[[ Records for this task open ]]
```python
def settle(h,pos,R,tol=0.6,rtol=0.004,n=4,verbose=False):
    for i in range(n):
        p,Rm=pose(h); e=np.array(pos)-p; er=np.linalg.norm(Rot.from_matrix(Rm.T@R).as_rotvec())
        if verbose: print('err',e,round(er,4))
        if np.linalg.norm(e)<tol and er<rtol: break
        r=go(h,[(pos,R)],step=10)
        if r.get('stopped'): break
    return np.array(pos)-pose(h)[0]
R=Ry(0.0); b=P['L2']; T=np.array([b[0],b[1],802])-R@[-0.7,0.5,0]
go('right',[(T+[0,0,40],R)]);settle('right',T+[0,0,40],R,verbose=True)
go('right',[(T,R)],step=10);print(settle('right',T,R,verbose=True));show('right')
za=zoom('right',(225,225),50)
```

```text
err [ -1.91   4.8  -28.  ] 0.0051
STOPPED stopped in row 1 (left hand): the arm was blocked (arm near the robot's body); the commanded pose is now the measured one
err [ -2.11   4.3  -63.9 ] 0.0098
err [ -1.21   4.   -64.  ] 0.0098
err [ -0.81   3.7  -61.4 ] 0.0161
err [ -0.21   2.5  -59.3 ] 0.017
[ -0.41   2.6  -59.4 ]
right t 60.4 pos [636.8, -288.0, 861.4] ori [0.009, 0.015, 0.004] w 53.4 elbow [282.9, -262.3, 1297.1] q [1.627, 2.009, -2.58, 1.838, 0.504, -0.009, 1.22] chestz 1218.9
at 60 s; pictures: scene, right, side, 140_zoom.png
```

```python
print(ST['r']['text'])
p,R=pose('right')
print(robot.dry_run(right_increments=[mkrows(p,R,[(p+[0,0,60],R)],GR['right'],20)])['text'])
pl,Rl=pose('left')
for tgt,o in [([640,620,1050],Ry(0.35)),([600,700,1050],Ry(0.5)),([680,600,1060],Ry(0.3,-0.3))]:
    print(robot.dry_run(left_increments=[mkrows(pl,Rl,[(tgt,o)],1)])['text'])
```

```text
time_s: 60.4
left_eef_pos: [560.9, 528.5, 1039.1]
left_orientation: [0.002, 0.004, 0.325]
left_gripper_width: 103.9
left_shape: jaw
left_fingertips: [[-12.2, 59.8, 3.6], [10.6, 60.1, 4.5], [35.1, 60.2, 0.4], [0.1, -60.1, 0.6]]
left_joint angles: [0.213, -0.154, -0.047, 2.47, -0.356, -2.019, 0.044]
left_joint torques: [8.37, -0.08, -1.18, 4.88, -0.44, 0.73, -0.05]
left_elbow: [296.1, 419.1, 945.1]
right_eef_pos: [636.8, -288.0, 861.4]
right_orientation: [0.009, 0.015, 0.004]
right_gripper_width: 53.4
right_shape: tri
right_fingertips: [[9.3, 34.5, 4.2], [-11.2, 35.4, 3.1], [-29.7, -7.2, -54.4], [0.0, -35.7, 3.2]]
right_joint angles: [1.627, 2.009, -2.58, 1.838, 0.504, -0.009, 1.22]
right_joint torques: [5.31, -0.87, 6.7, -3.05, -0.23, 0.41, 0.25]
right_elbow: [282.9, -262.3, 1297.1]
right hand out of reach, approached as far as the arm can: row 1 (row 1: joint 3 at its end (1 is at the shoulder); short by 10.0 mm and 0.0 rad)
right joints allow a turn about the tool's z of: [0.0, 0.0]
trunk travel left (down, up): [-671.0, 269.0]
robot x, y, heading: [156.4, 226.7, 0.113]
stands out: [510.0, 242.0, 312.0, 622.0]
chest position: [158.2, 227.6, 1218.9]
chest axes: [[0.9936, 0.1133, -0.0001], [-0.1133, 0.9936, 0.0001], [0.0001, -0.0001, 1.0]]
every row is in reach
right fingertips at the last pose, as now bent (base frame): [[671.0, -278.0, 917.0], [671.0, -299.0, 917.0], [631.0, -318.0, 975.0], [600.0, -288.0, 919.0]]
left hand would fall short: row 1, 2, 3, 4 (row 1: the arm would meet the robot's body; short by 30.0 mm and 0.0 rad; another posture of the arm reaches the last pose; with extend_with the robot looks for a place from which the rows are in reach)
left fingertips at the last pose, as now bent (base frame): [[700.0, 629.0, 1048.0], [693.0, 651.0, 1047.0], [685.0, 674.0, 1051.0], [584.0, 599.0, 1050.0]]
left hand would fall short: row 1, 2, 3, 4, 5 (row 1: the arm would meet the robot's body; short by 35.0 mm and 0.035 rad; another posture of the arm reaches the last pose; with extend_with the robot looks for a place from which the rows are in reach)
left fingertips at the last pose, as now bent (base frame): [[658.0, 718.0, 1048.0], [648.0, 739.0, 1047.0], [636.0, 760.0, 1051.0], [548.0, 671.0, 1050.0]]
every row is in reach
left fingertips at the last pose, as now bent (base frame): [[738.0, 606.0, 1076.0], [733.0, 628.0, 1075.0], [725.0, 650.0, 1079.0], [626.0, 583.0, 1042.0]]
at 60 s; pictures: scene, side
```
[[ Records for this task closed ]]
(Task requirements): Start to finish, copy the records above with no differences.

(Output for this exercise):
```python
def settle(h,pos,R,tol=0.6,rtol=0.004,n=4,verbose=False):
    for i in range(n):
        p,Rm=pose(h); e=np.array(pos)-p; er=np.linalg.norm(Rot.from_matrix(Rm.T@R).as_rotvec())
        if verbose: print('err',e,round(er,4))
        if np.linalg.norm(e)<tol and er<rtol: break
        r=go(h,[(pos,R)],step=10)
        if r.get('stopped'): break
    return np.array(pos)-pose(h)[0]
R=Ry(0.0); b=P['L2']; T=np.array([b[0],b[1],802])-R@[-0.7,0.5,0]
go('right',[(T+[0,0,40],R)]);settle('right',T+[0,0,40],R,verbose=True)
go('right',[(T,R)],step=10);print(settle('right',T,R,verbose=True));show('right')
za=zoom('right',(225,225),50)
```

```text
err [ -1.91   4.8  -28.  ] 0.0051
STOPPED stopped in row 1 (left hand): the arm was blocked (arm near the robot's body); the commanded pose is now the measured one
err [ -2.11   4.3  -63.9 ] 0.0098
err [ -1.21   4.   -64.  ] 0.0098
err [ -0.81   3.7  -61.4 ] 0.0161
err [ -0.21   2.5  -59.3 ] 0.017
[ -0.41   2.6  -59.4 ]
right t 60.4 pos [636.8, -288.0, 861.4] ori [0.009, 0.015, 0.004] w 53.4 elbow [282.9, -262.3, 1297.1] q [1.627, 2.009, -2.58, 1.838, 0.504, -0.009, 1.22] chestz 1218.9
at 60 s; pictures: scene, right, side, 140_zoom.png
```

```python
print(ST['r']['text'])
p,R=pose('right')
print(robot.dry_run(right_increments=[mkrows(p,R,[(p+[0,0,60],R)],GR['right'],20)])['text'])
pl,Rl=pose('left')
for tgt,o in [([640,620,1050],Ry(0.35)),([600,700,1050],Ry(0.5)),([680,600,1060],Ry(0.3,-0.3))]:
    print(robot.dry_run(left_increments=[mkrows(pl,Rl,[(tgt,o)],1)])['text'])
```

```text
time_s: 60.4
left_eef_pos: [560.9, 528.5, 1039.1]
left_orientation: [0.002, 0.004, 0.325]
left_gripper_width: 103.9
left_shape: jaw
left_fingertips: [[-12.2, 59.8, 3.6], [10.6, 60.1, 4.5], [35.1, 60.2, 0.4], [0.1, -60.1, 0.6]]
left_joint angles: [0.213, -0.154, -0.047, 2.47, -0.356, -2.019, 0.044]
left_joint torques: [8.37, -0.08, -1.18, 4.88, -0.44, 0.73, -0.05]
left_elbow: [296.1, 419.1, 945.1]
right_eef_pos: [636.8, -288.0, 861.4]
right_orientation: [0.009, 0.015, 0.004]
right_gripper_width: 53.4
right_shape: tri
right_fingertips: [[9.3, 34.5, 4.2], [-11.2, 35.4, 3.1], [-29.7, -7.2, -54.4], [0.0, -35.7, 3.2]]
right_joint angles: [1.627, 2.009, -2.58, 1.838, 0.504, -0.009, 1.22]
right_joint torques: [5.31, -0.87, 6.7, -3.05, -0.23, 0.41, 0.25]
right_elbow: [282.9, -262.3, 1297.1]
right hand out of reach, approached as far as the arm can: row 1 (row 1: joint 3 at its end (1 is at the shoulder); short by 10.0 mm and 0.0 rad)
right joints allow a turn about the tool's z of: [0.0, 0.0]
trunk travel left (down, up): [-671.0, 269.0]
robot x, y, heading: [156.4, 226.7, 0.113]
stands out: [510.0, 242.0, 312.0, 622.0]
chest position: [158.2, 227.6, 1218.9]
chest axes: [[0.9936, 0.1133, -0.0001], [-0.1133, 0.9936, 0.0001], [0.0001, -0.0001, 1.0]]
every row is in reach
right fingertips at the last pose, as now bent (base frame): [[671.0, -278.0, 917.0], [671.0, -299.0, 917.0], [631.0, -318.0, 975.0], [600.0, -288.0, 919.0]]
left hand would fall short: row 1, 2, 3, 4 (row 1: the arm would meet the robot's body; short by 30.0 mm and 0.0 rad; another posture of the arm reaches the last pose; with extend_with the robot looks for a place from which the rows are in reach)
left fingertips at the last pose, as now bent (base frame): [[700.0, 629.0, 1048.0], [693.0, 651.0, 1047.0], [685.0, 674.0, 1051.0], [584.0, 599.0, 1050.0]]
left hand would fall short: row 1, 2, 3, 4, 5 (row 1: the arm would meet the robot's body; short by 35.0 mm and 0.035 rad; another posture of the arm reaches the last pose; with extend_with the robot looks for a place from which the rows are in reach)
left fingertips at the last pose, as now bent (base frame): [[658.0, 718.0, 1048.0], [648.0, 739.0, 1047.0], [636.0, 760.0, 1051.0], [548.0, 671.0, 1050.0]]
every row is in reach
left fingertips at the last pose, as now bent (base frame): [[738.0, 606.0, 1076.0], [733.0, 628.0, 1075.0], [725.0, 650.0, 1079.0], [626.0, 583.0, 1042.0]]
at 60 s; pictures: scene, side
```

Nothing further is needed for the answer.